Она была на редкость красивая блондинка, более упитанная, чем ее муж, но диетой доведшая себя до модных сегодня объемов. Ей было двадцать три.
– Какой смысл ехать? – добавила она.
– Ну не можем же мы остаться! Квартиру мы продали! И часть денег уже истратили!
– А нельзя поехать куда-нибудь еще?
– Конечно, нельзя! Сама слышала, как на прошлой неделе несколько человек пристрелили при попытке тайком пробраться в Луизиану… И сколько мы протянем на двадцать тысяч баксов в Неваде?
– Мы могли бы поехать туда, забеременеть и вернуться назад…
– И что тогда? Мы же продали квартиру, разве ты не поняла? А если мы еще будем здесь после шести папа-мама, нас могут посадить в тюрьму! – Он хлопнул себя бедру ладонью. – Нет, придется как-то выкручиваться. Придется поехать в Пуэрто-Рико и там накопить деньжат, чтобы добраться до Невады, или подкупить кого-нибудь, чтобы нам дали паспорт в Перу, или в Чили, или в…
За входной дверью раздался лязг.
Не двинувшись с места, он поглядел на жену. Потом наконец сказал:
– Я люблю тебя, Шийна.
Она кивнула и под конец выдавила улыбку.
– Я отчаянно тебя люблю. Я не хочу чьего-то другого, секонд-хэнд ребенка.
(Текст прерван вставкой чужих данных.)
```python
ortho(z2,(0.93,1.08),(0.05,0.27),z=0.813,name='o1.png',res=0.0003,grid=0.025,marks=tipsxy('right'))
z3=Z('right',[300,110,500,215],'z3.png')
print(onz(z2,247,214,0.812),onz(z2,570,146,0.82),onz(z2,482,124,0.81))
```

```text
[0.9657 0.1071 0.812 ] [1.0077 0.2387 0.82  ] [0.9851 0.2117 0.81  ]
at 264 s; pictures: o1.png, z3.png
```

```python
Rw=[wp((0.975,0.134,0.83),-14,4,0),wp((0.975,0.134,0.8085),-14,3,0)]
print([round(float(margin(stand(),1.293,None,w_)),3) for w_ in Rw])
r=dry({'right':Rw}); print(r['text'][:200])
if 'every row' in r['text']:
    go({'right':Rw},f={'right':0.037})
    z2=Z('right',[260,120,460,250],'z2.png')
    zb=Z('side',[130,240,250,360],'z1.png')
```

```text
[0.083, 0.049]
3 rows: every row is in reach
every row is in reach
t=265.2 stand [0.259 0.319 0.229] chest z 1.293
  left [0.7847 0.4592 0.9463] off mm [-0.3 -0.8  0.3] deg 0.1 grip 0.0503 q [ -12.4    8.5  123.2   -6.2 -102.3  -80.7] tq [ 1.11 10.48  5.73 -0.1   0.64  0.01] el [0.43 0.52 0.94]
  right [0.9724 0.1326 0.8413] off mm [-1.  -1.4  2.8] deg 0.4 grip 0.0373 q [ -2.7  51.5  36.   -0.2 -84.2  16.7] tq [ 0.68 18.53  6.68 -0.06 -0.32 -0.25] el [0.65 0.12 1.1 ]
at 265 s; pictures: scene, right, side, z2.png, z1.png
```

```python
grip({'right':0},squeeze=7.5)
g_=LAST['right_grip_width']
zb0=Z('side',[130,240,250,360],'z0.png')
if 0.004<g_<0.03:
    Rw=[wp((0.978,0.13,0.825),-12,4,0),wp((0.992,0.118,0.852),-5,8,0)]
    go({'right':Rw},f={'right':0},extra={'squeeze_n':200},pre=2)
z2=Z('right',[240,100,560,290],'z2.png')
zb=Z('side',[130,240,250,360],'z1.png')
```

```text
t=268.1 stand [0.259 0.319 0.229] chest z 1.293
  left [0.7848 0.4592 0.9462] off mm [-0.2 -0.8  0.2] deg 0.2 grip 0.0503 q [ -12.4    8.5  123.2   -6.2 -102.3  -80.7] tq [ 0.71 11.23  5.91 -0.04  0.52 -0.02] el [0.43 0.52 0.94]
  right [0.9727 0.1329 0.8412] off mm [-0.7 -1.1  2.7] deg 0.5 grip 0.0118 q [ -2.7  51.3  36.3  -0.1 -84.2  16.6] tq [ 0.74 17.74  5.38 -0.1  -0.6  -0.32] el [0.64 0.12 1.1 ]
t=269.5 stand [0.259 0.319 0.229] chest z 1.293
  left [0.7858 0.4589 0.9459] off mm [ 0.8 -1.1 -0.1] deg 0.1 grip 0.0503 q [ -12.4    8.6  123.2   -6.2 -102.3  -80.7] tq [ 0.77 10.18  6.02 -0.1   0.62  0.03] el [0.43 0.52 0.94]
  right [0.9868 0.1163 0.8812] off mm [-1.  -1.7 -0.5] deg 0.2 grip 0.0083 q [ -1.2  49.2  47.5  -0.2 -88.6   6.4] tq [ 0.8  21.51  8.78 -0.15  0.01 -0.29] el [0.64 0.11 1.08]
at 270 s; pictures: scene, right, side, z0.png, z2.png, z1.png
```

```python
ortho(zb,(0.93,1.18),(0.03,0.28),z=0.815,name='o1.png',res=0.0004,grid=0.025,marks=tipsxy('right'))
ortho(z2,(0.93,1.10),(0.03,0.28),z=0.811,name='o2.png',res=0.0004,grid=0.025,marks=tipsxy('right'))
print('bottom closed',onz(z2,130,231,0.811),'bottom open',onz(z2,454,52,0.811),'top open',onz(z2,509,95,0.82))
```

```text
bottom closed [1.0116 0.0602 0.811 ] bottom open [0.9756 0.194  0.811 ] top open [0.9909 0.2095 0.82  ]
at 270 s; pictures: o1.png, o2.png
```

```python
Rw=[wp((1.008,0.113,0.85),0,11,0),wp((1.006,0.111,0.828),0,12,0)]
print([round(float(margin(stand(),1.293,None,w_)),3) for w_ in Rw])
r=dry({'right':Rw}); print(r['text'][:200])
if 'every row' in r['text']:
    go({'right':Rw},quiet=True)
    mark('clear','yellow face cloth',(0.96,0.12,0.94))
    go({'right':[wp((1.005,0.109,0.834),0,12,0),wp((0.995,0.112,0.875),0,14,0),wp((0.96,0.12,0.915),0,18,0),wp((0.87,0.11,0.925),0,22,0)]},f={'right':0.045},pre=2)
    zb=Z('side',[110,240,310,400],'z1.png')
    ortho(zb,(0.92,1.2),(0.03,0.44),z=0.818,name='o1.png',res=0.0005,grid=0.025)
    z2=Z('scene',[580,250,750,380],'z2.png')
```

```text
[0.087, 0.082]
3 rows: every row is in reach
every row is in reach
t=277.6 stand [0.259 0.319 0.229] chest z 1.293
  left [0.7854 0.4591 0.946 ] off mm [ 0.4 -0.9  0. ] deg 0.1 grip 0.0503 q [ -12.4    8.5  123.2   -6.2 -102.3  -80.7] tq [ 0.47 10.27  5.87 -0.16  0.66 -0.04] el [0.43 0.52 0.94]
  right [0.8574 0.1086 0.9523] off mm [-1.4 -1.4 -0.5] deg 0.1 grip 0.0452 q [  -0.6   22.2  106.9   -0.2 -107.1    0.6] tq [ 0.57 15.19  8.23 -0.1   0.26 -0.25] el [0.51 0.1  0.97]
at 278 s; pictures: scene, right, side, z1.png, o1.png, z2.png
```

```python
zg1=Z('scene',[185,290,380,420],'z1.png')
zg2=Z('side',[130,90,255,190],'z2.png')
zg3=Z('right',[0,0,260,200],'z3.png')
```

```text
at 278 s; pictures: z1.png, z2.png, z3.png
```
Пусть даже он родится безногим, я все равно его буду любить, потому что он твой.
– А я буду его любить, потому что он твой.
Снова лязг. Он встал. Проходя мимо жены, чтобы впустить бригаду перевозки, он поцеловал ее в лоб.
РЕЖИССЕРСКИЙ СЦЕНАРИЙ (3)
ОДНО ДЕСЯТИЛЕТИЕ СПУСТЯ
Выйдя из библиотеки, Дональд Хоган поглядел сперва на север, потом на юг, в обе стороны по Пятой авеню, размышляя, в какой из десятка окрестных ресторанов пойти на ленч. На данный момент решение казалось непосильным. Своим нынешним делом он занимался уже десять лет. Почти. Рано или поздно он неминуемо выдохнется.
«Нехорошо, наверное, если величайшее твое желание исполняется на все сто, когда тебе стукнуло всего двадцать четыре… »
По всей вероятности, у него впереди лет пятьдесят, и надежный шанс еще на десять. Принимая их предложение, он не заговаривал про пенсию, тем более про отставку.
Да, на пенсию его со временем отпустят. Но он понятия не имел, позволят ли ему когда-нибудь уйти в отставку.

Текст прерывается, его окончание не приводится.